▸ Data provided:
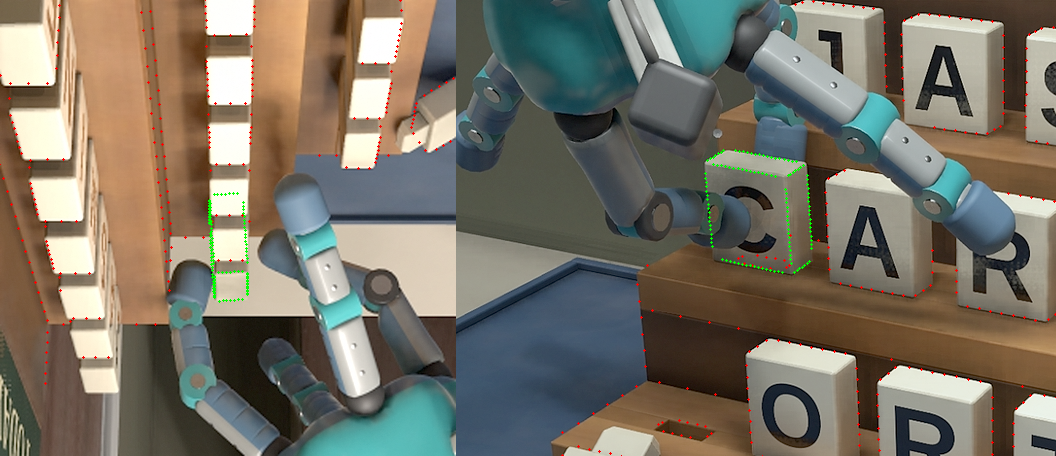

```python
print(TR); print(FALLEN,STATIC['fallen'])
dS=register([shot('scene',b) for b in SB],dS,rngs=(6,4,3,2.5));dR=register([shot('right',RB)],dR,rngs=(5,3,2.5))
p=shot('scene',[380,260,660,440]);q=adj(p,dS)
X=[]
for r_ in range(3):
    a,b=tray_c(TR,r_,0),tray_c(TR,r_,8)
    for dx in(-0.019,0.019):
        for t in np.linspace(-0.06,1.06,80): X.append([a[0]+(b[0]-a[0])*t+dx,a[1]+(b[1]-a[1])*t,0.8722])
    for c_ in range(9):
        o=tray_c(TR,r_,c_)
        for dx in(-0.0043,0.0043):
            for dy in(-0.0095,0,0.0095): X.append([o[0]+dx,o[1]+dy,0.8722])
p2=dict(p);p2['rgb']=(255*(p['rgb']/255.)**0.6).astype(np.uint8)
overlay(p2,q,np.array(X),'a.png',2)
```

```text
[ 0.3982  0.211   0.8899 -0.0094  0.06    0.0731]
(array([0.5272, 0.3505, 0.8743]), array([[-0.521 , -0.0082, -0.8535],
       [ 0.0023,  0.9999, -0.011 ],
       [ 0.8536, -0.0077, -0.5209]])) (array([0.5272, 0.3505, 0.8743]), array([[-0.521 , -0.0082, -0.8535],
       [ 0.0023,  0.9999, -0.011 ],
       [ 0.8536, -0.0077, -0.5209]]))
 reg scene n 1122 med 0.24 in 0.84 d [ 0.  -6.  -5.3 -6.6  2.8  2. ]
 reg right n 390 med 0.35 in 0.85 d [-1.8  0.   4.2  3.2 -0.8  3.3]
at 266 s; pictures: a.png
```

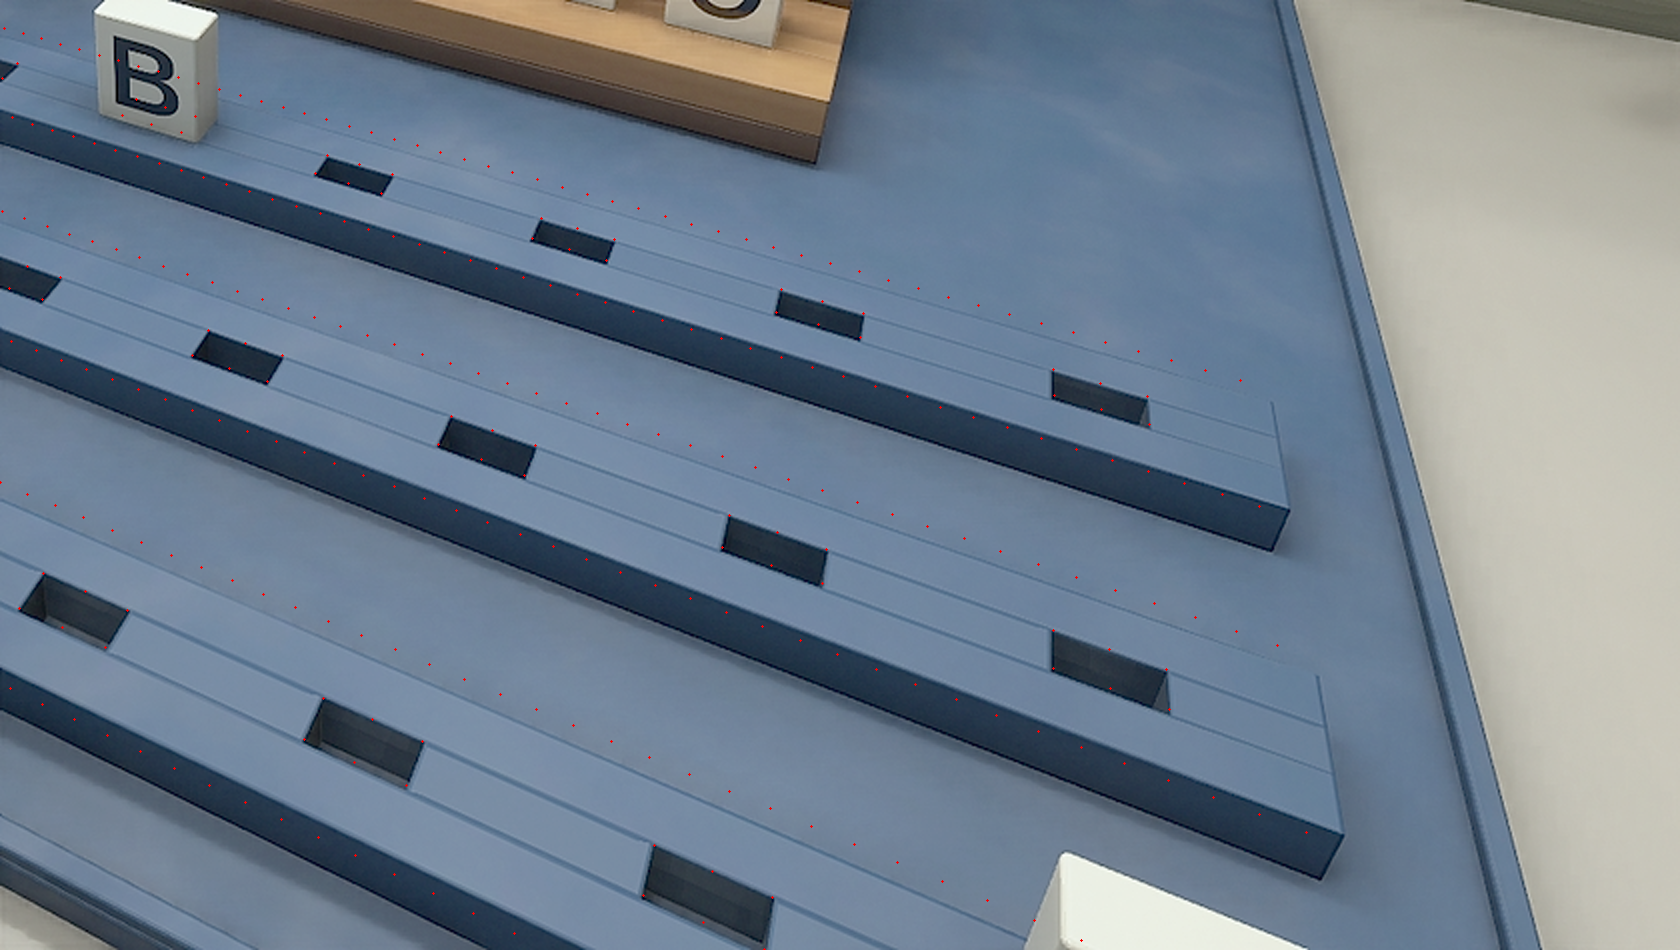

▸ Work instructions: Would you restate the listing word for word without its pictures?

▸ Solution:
```python
print(TR); print(FALLEN,STATIC['fallen'])
dS=register([shot('scene',b) for b in SB],dS,rngs=(6,4,3,2.5));dR=register([shot('right',RB)],dR,rngs=(5,3,2.5))
p=shot('scene',[380,260,660,440]);q=adj(p,dS)
X=[]
for r_ in range(3):
    a,b=tray_c(TR,r_,0),tray_c(TR,r_,8)
    for dx in(-0.019,0.019):
        for t in np.linspace(-0.06,1.06,80): X.append([a[0]+(b[0]-a[0])*t+dx,a[1]+(b[1]-a[1])*t,0.8722])
    for c_ in range(9):
        o=tray_c(TR,r_,c_)
        for dx in(-0.0043,0.0043):
            for dy in(-0.0095,0,0.0095): X.append([o[0]+dx,o[1]+dy,0.8722])
p2=dict(p);p2['rgb']=(255*(p['rgb']/255.)**0.6).astype(np.uint8)
overlay(p2,q,np.array(X),'a.png',2)
```

```text
[ 0.3982  0.211   0.8899 -0.0094  0.06    0.0731]
(array([0.5272, 0.3505, 0.8743]), array([[-0.521 , -0.0082, -0.8535],
       [ 0.0023,  0.9999, -0.011 ],
       [ 0.8536, -0.0077, -0.5209]])) (array([0.5272, 0.3505, 0.8743]), array([[-0.521 , -0.0082, -0.8535],
       [ 0.0023,  0.9999, -0.011 ],
       [ 0.8536, -0.0077, -0.5209]]))
 reg scene n 1122 med 0.24 in 0.84 d [ 0.  -6.  -5.3 -6.6  2.8  2. ]
 reg right n 390 med 0.35 in 0.85 d [-1.8  0.   4.2  3.2 -0.8  3.3]
at 266 s; pictures: a.png
```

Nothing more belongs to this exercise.